In any production-grade TCP/IP stack with a robust application I think you can be confident that the problem is that your connection is dropping out. Or you might have a buggy application, but I doubt that your fetch/wget is buggy.
I wanted to know why UDP is used in RTP rather than TCP ?. Major VoIP Tools used only UDP as i hacked some of the VoIP OSS.
As DJ pointed out, TCP is about getting a reliable data stream, and will slow down transmission, and re-transmit corrupted packets, in order to achieve that.
UDP does not care about reliability of the communication, and will not slow down or re-transmit data.
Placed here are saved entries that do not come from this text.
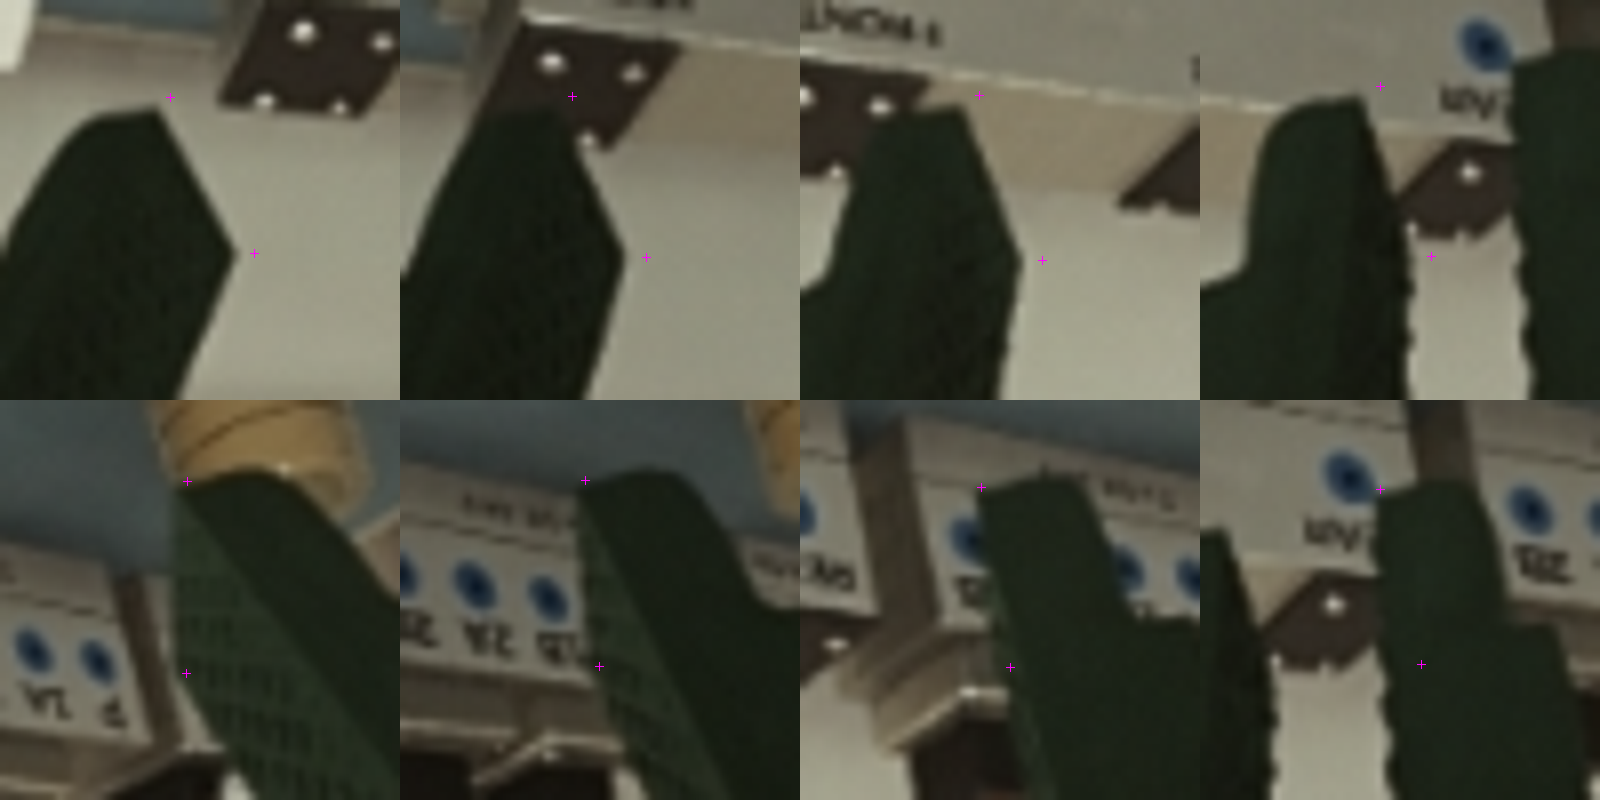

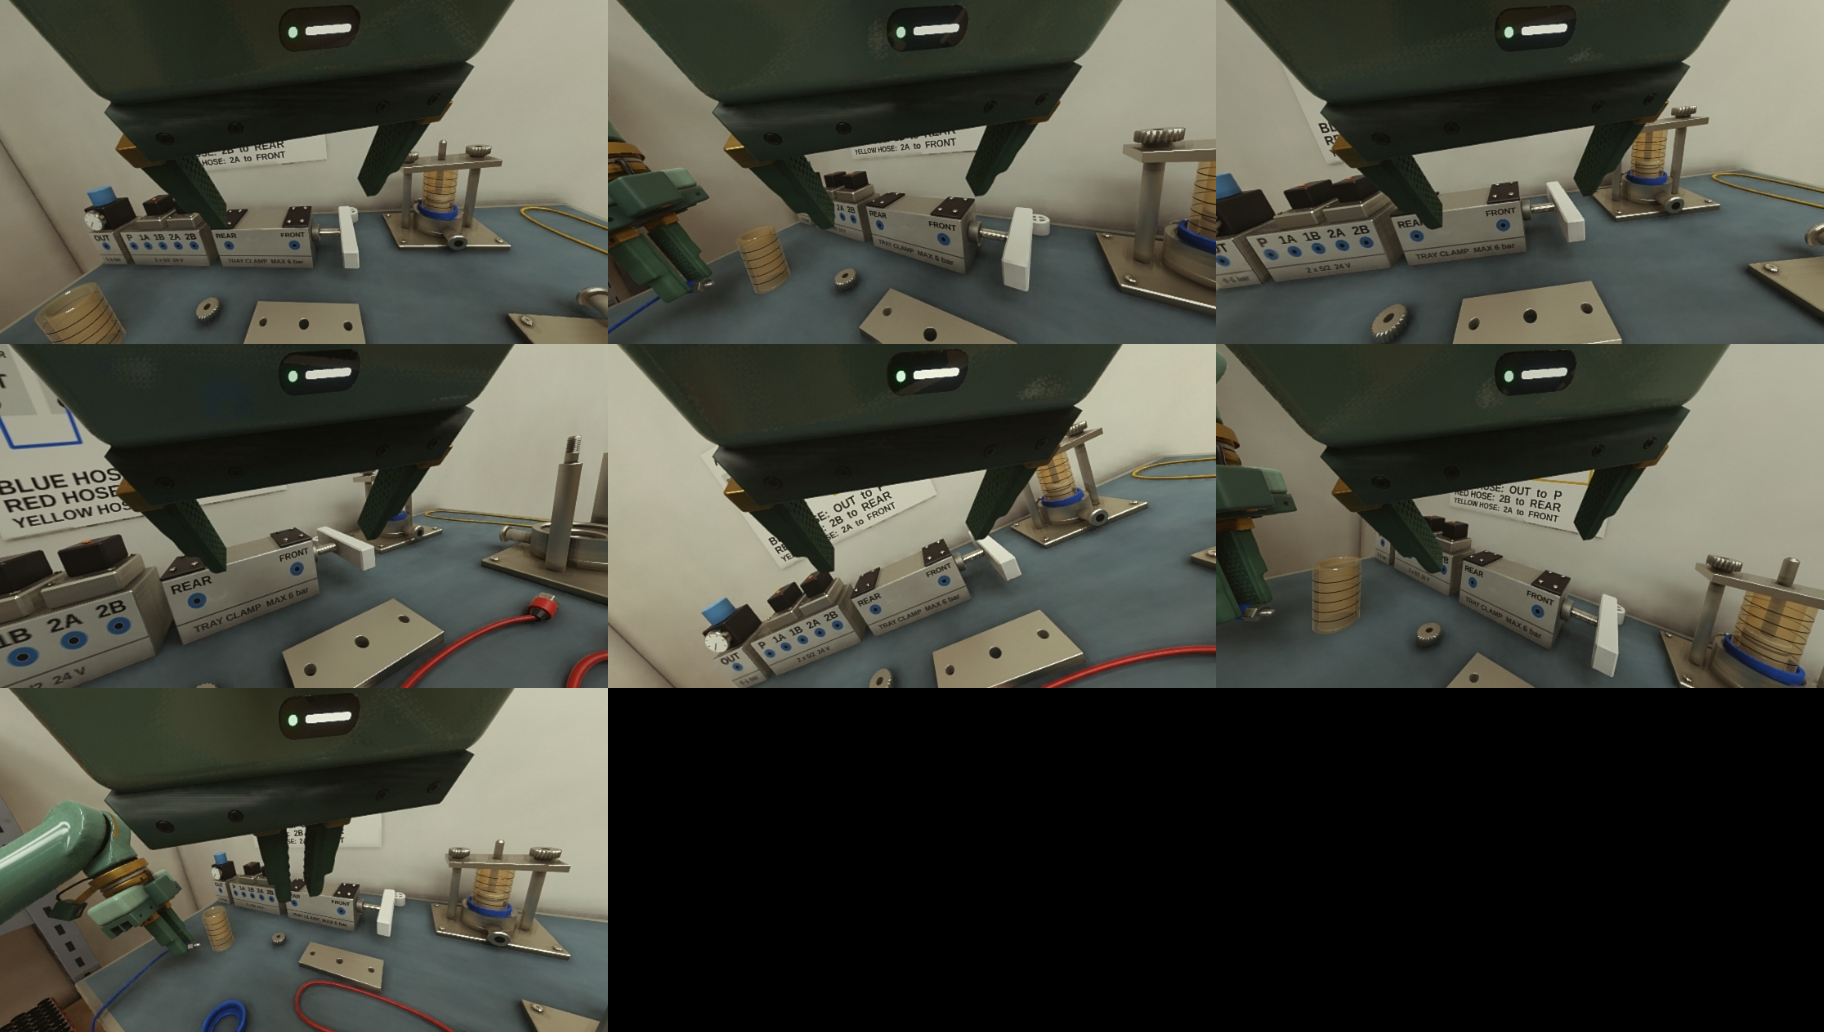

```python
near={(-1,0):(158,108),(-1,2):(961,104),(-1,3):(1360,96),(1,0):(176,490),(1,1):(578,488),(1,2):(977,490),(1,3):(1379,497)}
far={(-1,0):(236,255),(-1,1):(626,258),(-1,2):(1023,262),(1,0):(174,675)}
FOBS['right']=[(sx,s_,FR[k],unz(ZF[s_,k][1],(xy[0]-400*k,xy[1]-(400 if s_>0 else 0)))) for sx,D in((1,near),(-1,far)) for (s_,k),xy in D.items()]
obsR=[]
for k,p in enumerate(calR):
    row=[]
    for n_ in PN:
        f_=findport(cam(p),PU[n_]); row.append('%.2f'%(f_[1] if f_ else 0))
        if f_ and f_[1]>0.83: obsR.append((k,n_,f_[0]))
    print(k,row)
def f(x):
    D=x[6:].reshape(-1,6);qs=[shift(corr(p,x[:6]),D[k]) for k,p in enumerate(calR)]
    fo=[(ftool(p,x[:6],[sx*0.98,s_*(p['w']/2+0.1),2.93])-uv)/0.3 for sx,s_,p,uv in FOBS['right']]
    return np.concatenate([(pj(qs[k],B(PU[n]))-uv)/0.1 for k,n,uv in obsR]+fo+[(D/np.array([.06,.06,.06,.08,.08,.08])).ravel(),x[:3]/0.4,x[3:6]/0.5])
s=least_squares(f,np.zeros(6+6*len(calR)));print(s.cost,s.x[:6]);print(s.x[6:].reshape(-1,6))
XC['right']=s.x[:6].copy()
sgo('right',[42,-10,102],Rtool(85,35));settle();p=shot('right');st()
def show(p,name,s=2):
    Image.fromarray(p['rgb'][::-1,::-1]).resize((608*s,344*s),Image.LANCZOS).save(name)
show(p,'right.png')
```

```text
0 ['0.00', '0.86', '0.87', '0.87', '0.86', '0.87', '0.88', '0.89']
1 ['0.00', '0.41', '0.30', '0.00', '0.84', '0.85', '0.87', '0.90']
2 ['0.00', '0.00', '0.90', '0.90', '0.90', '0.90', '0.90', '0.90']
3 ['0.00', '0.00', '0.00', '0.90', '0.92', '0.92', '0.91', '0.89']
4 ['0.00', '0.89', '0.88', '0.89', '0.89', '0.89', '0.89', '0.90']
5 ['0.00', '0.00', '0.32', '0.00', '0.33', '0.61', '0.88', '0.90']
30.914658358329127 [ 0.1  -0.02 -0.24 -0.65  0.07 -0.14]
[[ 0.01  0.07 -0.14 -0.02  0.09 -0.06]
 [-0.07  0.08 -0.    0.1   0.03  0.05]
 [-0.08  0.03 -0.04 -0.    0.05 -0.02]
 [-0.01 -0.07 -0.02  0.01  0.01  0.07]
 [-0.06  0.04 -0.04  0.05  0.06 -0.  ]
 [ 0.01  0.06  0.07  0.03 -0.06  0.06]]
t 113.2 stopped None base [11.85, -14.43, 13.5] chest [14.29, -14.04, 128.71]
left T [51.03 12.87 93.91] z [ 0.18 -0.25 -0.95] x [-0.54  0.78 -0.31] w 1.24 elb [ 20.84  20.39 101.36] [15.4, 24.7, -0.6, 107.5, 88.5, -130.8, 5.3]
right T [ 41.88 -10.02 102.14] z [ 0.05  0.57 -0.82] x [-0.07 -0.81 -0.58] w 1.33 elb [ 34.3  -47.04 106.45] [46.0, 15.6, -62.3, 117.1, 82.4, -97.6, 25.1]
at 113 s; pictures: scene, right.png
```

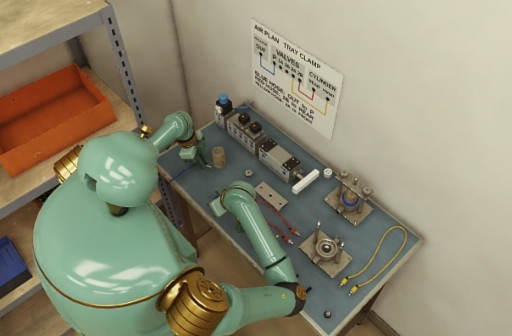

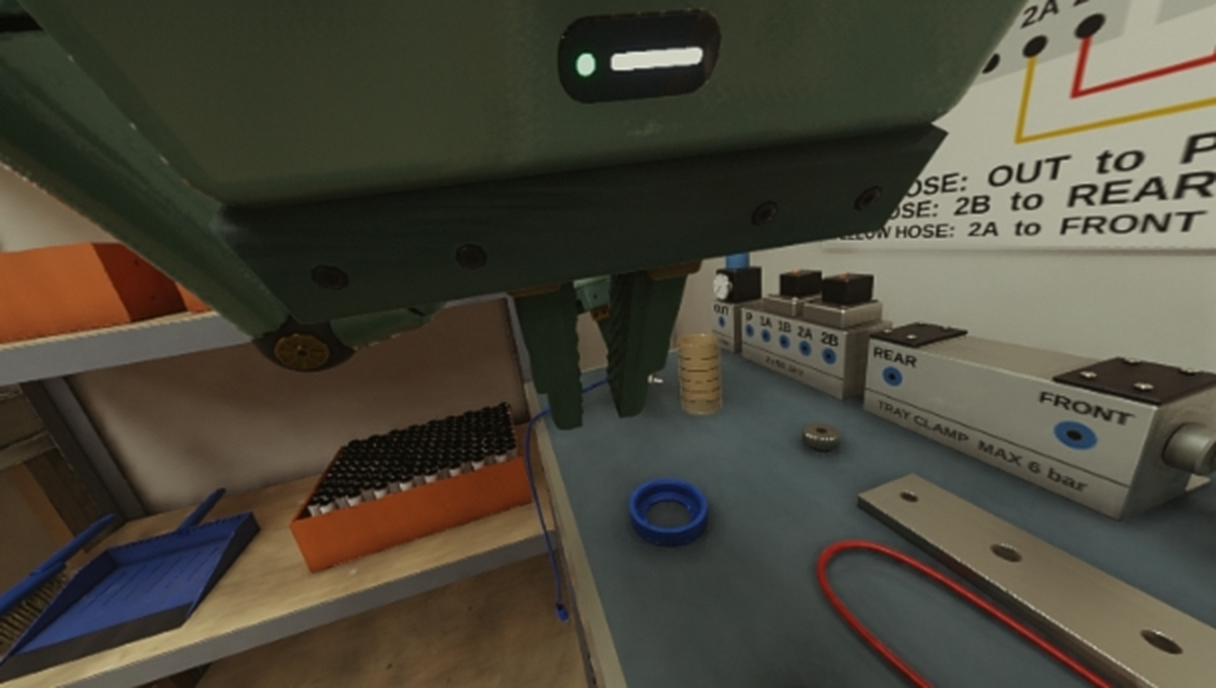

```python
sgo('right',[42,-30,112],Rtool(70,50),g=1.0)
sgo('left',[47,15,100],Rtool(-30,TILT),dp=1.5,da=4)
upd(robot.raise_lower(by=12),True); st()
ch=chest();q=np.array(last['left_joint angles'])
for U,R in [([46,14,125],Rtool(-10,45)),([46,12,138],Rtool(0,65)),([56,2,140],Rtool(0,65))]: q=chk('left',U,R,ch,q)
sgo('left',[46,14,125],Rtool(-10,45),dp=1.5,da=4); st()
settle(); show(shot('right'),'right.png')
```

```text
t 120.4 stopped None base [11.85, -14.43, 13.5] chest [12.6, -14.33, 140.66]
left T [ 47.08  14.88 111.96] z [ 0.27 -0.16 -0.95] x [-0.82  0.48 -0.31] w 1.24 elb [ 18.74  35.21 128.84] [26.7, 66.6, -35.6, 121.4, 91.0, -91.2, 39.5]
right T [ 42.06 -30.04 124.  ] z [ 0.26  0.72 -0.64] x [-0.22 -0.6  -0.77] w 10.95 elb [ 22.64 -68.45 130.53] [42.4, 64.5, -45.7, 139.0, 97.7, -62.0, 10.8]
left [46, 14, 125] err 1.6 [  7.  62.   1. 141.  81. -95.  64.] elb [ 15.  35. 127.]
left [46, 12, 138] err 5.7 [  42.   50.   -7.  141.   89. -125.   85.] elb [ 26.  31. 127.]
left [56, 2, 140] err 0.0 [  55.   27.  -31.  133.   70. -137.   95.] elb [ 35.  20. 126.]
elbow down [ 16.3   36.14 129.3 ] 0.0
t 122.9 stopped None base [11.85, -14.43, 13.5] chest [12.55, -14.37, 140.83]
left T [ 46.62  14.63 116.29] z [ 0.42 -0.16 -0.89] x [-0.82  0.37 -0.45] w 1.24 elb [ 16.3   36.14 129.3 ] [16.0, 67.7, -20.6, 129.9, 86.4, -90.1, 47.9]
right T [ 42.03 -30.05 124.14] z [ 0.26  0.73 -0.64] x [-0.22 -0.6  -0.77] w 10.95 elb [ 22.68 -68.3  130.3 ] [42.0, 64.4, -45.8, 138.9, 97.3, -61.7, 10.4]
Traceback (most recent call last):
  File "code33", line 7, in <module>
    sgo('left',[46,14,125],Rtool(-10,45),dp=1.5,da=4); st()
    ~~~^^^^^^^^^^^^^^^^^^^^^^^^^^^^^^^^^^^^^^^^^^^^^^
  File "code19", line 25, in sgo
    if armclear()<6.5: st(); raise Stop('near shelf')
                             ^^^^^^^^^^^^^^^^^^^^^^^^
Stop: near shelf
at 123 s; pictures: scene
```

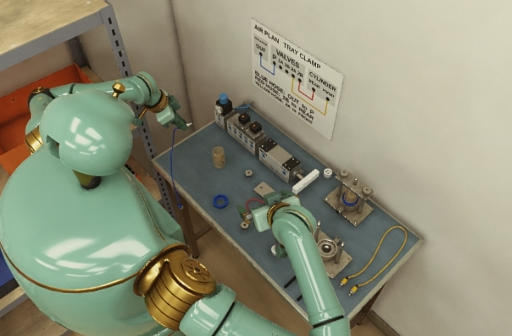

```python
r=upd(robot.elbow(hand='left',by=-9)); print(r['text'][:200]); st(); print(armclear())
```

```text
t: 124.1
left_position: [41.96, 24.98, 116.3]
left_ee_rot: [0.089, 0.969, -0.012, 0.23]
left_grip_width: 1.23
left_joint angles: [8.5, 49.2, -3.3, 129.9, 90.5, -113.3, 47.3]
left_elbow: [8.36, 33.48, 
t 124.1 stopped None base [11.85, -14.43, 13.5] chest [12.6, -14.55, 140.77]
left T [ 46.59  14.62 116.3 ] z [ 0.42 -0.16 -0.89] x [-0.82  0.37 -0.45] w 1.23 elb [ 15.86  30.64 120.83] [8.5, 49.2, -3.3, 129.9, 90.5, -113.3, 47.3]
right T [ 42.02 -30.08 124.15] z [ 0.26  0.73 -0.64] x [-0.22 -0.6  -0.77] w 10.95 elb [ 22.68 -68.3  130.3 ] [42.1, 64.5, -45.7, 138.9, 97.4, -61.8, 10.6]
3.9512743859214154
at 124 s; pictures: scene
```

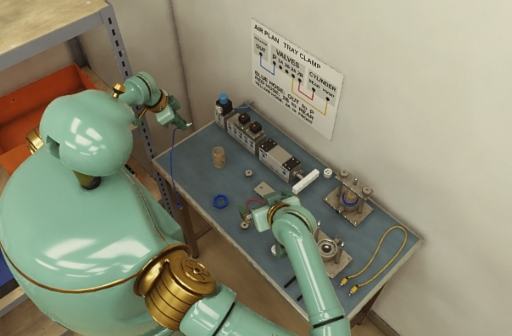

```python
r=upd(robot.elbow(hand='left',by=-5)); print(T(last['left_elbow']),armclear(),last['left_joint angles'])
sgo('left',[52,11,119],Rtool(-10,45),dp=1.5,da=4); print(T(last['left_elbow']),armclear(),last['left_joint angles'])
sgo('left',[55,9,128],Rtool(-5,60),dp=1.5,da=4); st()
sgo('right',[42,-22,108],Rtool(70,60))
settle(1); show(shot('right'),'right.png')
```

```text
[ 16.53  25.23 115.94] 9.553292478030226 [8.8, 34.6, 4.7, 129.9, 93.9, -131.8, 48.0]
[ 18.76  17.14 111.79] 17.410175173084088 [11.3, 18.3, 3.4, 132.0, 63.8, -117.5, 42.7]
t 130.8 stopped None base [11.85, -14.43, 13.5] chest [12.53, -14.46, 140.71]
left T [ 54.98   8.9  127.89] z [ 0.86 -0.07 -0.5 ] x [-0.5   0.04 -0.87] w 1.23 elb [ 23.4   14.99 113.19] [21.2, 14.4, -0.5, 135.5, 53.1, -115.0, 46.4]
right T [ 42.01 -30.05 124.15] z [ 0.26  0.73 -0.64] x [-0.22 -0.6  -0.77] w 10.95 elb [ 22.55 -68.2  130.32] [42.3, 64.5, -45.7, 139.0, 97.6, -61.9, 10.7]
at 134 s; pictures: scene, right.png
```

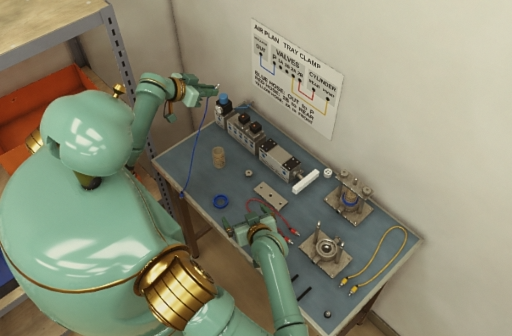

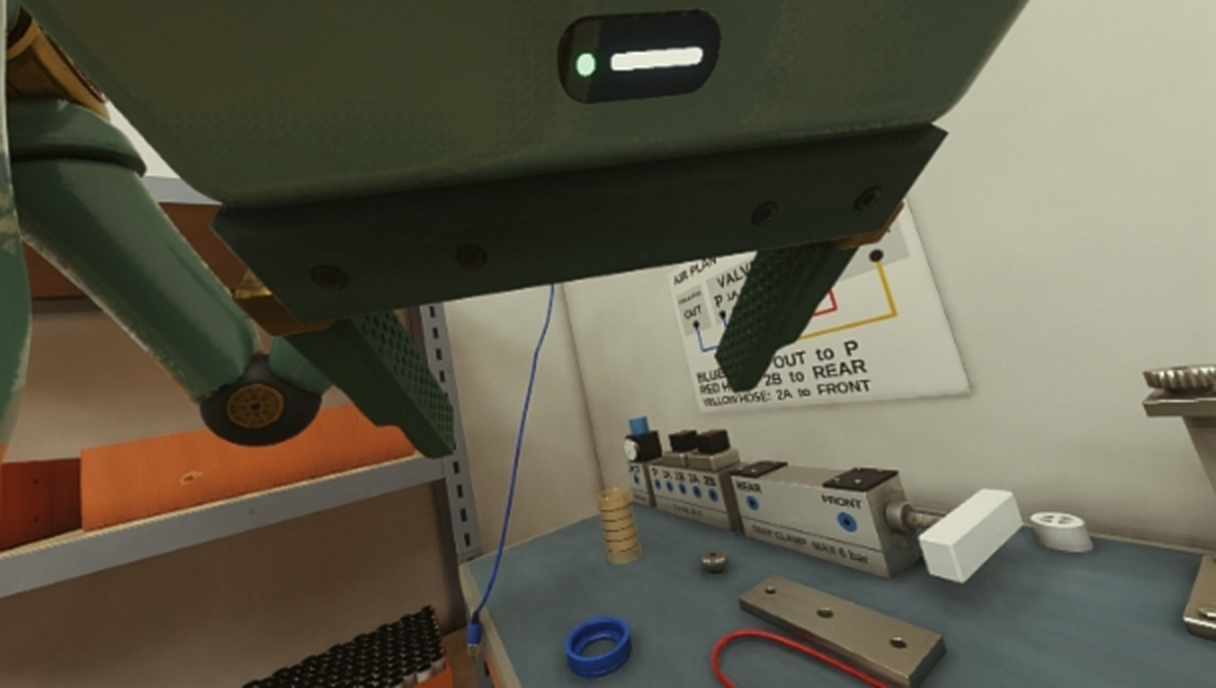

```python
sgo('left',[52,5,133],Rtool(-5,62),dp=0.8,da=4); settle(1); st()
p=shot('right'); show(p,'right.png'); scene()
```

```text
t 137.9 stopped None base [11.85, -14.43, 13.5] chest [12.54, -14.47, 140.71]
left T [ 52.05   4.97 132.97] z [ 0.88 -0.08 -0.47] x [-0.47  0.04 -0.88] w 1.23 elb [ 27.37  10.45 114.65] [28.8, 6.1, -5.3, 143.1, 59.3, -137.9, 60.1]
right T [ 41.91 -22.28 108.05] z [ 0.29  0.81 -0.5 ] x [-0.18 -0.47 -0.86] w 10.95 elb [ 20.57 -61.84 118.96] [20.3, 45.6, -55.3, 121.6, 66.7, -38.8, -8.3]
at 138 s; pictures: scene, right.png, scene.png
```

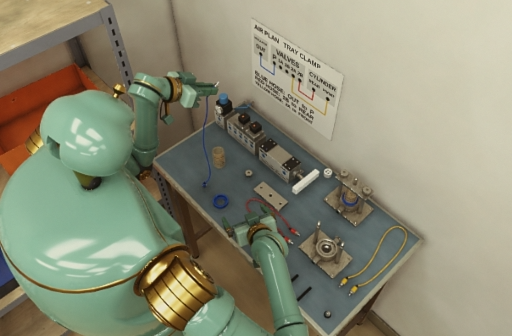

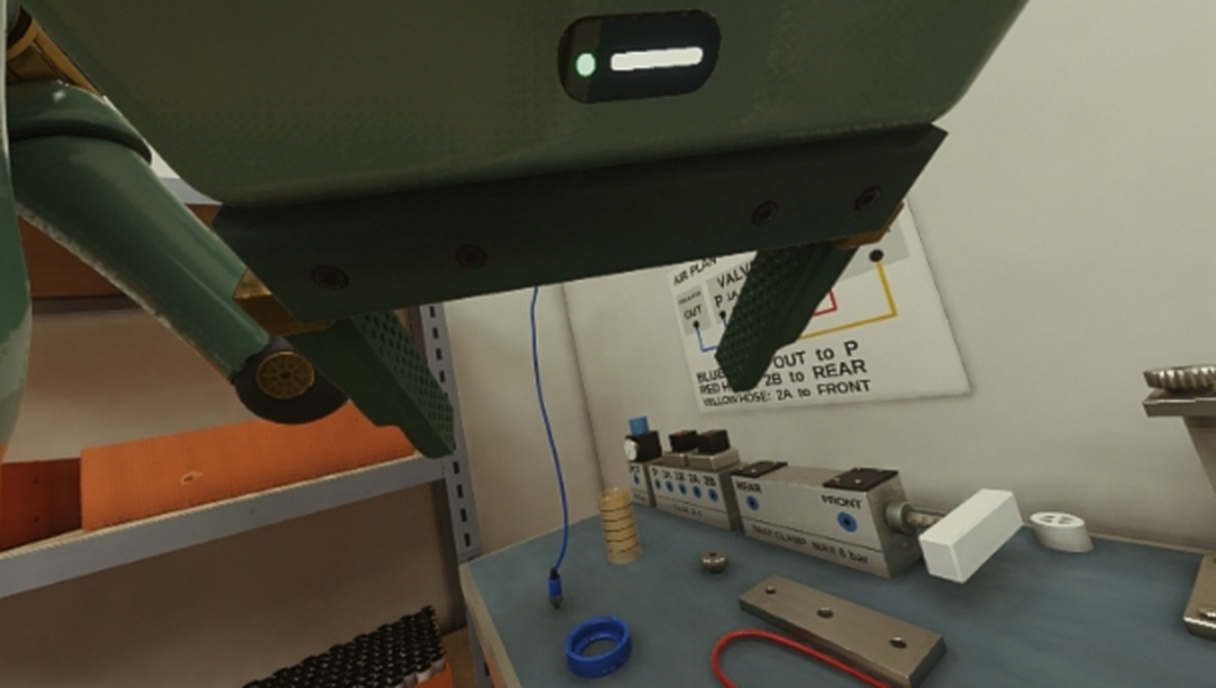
If your application needs a reliable data stream, for example, to retrieve a file from a webserver, you choose TCP.
If your application doesn't care about corrupted or lost packets, and you don't need to incur the additional overhead to provide the additional reliability, you can choose UDP instead.
VOIP is not significantly improved by reliable packet transmission, and in fact, in some cases things in TCP like retransmission and exponential backoff can actually hurt VOIP quality. Therefore, UDP was a better choice.
A lot of good answers have been given, but I'd like to point one thing out explicitly:
Basically a complete data stream is a nice thing to have for real-time audio/video, but its not strictly necessary (as others have pointed out):
The important fact is that some data that arrives too late is worthless. What good is the missing data for a frame that should have been displayed a second ago?
If you were to use TCP (which also guarantees the correct order of all data), then you wouldn't be able to get to the more up-to-date data until the old one is transmitted correctly. This is doubly bad: you have to wait for the re-transmission of the old data and the new data (which is now delayed) will probably be just as worthless.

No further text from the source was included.